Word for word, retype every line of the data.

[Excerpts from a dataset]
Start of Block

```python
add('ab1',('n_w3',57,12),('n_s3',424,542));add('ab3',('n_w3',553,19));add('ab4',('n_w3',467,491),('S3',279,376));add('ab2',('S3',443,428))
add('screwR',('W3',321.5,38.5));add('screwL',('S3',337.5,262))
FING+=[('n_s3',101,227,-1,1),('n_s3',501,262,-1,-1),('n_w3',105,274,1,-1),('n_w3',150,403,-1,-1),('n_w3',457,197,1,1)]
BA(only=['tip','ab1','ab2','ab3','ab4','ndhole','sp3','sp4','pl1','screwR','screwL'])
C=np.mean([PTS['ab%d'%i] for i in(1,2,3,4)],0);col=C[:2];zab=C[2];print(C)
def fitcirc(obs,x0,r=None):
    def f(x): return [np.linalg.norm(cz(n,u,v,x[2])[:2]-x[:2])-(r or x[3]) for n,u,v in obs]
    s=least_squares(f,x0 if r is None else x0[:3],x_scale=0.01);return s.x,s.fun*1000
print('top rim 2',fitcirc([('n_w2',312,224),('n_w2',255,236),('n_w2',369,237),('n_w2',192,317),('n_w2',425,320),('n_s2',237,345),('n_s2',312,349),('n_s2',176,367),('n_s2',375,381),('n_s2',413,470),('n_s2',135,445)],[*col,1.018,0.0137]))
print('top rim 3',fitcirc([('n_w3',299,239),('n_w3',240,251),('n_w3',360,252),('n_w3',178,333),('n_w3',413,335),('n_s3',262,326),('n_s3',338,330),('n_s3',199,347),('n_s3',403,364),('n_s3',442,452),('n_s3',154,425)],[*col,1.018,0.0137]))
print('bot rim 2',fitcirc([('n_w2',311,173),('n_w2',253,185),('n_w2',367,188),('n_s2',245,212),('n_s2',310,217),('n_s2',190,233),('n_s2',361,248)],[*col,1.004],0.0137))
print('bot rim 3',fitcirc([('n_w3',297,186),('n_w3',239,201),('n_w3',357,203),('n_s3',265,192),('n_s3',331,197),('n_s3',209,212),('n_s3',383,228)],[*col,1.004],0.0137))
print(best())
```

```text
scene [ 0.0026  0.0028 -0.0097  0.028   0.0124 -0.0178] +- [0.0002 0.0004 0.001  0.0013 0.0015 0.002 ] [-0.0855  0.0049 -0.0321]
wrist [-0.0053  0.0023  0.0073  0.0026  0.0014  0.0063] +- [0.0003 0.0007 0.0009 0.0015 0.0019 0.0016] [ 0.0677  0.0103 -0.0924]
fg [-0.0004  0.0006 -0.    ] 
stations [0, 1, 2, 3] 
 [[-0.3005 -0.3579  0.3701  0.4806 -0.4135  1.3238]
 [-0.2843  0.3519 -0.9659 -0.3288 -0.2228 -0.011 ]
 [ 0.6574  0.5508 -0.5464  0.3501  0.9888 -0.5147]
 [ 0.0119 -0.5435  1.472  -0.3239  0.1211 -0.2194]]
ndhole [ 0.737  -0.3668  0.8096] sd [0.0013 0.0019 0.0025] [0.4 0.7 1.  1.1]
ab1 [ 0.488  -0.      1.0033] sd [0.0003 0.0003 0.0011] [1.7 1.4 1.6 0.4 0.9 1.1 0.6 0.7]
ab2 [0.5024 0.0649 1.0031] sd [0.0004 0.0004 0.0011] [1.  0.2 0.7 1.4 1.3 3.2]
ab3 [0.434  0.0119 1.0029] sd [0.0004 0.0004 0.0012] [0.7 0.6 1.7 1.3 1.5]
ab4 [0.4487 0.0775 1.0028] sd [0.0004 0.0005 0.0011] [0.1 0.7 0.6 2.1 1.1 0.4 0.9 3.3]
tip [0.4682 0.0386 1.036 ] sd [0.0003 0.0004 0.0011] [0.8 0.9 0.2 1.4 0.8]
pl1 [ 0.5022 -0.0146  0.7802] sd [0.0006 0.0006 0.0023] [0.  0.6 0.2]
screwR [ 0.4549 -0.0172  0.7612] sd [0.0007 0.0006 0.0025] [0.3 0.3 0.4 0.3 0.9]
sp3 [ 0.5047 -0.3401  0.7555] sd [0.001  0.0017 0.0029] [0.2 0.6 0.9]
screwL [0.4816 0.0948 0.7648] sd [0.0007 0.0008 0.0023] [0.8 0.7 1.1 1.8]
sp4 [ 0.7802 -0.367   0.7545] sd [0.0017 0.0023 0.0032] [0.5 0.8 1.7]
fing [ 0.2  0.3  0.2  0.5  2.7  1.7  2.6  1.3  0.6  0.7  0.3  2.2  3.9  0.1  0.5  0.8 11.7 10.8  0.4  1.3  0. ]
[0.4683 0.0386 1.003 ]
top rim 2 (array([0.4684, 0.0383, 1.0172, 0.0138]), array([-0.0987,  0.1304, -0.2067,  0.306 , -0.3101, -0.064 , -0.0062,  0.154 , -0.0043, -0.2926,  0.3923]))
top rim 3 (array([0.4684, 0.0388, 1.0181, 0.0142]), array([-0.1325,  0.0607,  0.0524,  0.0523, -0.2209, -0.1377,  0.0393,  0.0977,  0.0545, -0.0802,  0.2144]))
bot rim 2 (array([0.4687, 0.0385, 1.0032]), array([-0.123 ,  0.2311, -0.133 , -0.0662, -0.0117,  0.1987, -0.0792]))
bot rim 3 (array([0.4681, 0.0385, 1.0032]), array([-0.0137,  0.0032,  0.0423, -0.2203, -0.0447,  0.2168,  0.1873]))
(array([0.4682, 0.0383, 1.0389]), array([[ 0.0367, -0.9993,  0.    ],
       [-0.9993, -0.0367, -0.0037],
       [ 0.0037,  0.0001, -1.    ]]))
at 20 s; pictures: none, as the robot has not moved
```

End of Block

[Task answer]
```python
add('ab1',('n_w3',57,12),('n_s3',424,542));add('ab3',('n_w3',553,19));add('ab4',('n_w3',467,491),('S3',279,376));add('ab2',('S3',443,428))
add('screwR',('W3',321.5,38.5));add('screwL',('S3',337.5,262))
FING+=[('n_s3',101,227,-1,1),('n_s3',501,262,-1,-1),('n_w3',105,274,1,-1),('n_w3',150,403,-1,-1),('n_w3',457,197,1,1)]
BA(only=['tip','ab1','ab2','ab3','ab4','ndhole','sp3','sp4','pl1','screwR','screwL'])
C=np.mean([PTS['ab%d'%i] for i in(1,2,3,4)],0);col=C[:2];zab=C[2];print(C)
def fitcirc(obs,x0,r=None):
    def f(x): return [np.linalg.norm(cz(n,u,v,x[2])[:2]-x[:2])-(r or x[3]) for n,u,v in obs]
    s=least_squares(f,x0 if r is None else x0[:3],x_scale=0.01);return s.x,s.fun*1000
print('top rim 2',fitcirc([('n_w2',312,224),('n_w2',255,236),('n_w2',369,237),('n_w2',192,317),('n_w2',425,320),('n_s2',237,345),('n_s2',312,349),('n_s2',176,367),('n_s2',375,381),('n_s2',413,470),('n_s2',135,445)],[*col,1.018,0.0137]))
print('top rim 3',fitcirc([('n_w3',299,239),('n_w3',240,251),('n_w3',360,252),('n_w3',178,333),('n_w3',413,335),('n_s3',262,326),('n_s3',338,330),('n_s3',199,347),('n_s3',403,364),('n_s3',442,452),('n_s3',154,425)],[*col,1.018,0.0137]))
print('bot rim 2',fitcirc([('n_w2',311,173),('n_w2',253,185),('n_w2',367,188),('n_s2',245,212),('n_s2',310,217),('n_s2',190,233),('n_s2',361,248)],[*col,1.004],0.0137))
print('bot rim 3',fitcirc([('n_w3',297,186),('n_w3',239,201),('n_w3',357,203),('n_s3',265,192),('n_s3',331,197),('n_s3',209,212),('n_s3',383,228)],[*col,1.004],0.0137))
print(best())
```

```text
scene [ 0.0026  0.0028 -0.0097  0.028   0.0124 -0.0178] +- [0.0002 0.0004 0.001  0.0013 0.0015 0.002 ] [-0.0855  0.0049 -0.0321]
wrist [-0.0053  0.0023  0.0073  0.0026  0.0014  0.0063] +- [0.0003 0.0007 0.0009 0.0015 0.0019 0.0016] [ 0.0677  0.0103 -0.0924]
fg [-0.0004  0.0006 -0.    ] 
stations [0, 1, 2, 3] 
 [[-0.3005 -0.3579  0.3701  0.4806 -0.4135  1.3238]
 [-0.2843  0.3519 -0.9659 -0.3288 -0.2228 -0.011 ]
 [ 0.6574  0.5508 -0.5464  0.3501  0.9888 -0.5147]
 [ 0.0119 -0.5435  1.472  -0.3239  0.1211 -0.2194]]
ndhole [ 0.737  -0.3668  0.8096] sd [0.0013 0.0019 0.0025] [0.4 0.7 1.  1.1]
ab1 [ 0.488  -0.      1.0033] sd [0.0003 0.0003 0.0011] [1.7 1.4 1.6 0.4 0.9 1.1 0.6 0.7]
ab2 [0.5024 0.0649 1.0031] sd [0.0004 0.0004 0.0011] [1.  0.2 0.7 1.4 1.3 3.2]
ab3 [0.434  0.0119 1.0029] sd [0.0004 0.0004 0.0012] [0.7 0.6 1.7 1.3 1.5]
ab4 [0.4487 0.0775 1.0028] sd [0.0004 0.0005 0.0011] [0.1 0.7 0.6 2.1 1.1 0.4 0.9 3.3]
tip [0.4682 0.0386 1.036 ] sd [0.0003 0.0004 0.0011] [0.8 0.9 0.2 1.4 0.8]
pl1 [ 0.5022 -0.0146  0.7802] sd [0.0006 0.0006 0.0023] [0.  0.6 0.2]
screwR [ 0.4549 -0.0172  0.7612] sd [0.0007 0.0006 0.0025] [0.3 0.3 0.4 0.3 0.9]
sp3 [ 0.5047 -0.3401  0.7555] sd [0.001  0.0017 0.0029] [0.2 0.6 0.9]
screwL [0.4816 0.0948 0.7648] sd [0.0007 0.0008 0.0023] [0.8 0.7 1.1 1.8]
sp4 [ 0.7802 -0.367   0.7545] sd [0.0017 0.0023 0.0032] [0.5 0.8 1.7]
fing [ 0.2  0.3  0.2  0.5  2.7  1.7  2.6  1.3  0.6  0.7  0.3  2.2  3.9  0.1  0.5  0.8 11.7 10.8  0.4  1.3  0. ]
[0.4683 0.0386 1.003 ]
top rim 2 (array([0.4684, 0.0383, 1.0172, 0.0138]), array([-0.0987,  0.1304, -0.2067,  0.306 , -0.3101, -0.064 , -0.0062,  0.154 , -0.0043, -0.2926,  0.3923]))
top rim 3 (array([0.4684, 0.0388, 1.0181, 0.0142]), array([-0.1325,  0.0607,  0.0524,  0.0523, -0.2209, -0.1377,  0.0393,  0.0977,  0.0545, -0.0802,  0.2144]))
bot rim 2 (array([0.4687, 0.0385, 1.0032]), array([-0.123 ,  0.2311, -0.133 , -0.0662, -0.0117,  0.1987, -0.0792]))
bot rim 3 (array([0.4681, 0.0385, 1.0032]), array([-0.0137,  0.0032,  0.0423, -0.2203, -0.0447,  0.2168,  0.1873]))
(array([0.4682, 0.0383, 1.0389]), array([[ 0.0367, -0.9993,  0.    ],
       [-0.9993, -0.0367, -0.0037],
       [ 0.0037,  0.0001, -1.    ]]))
at 20 s; pictures: none, as the robot has not moved
```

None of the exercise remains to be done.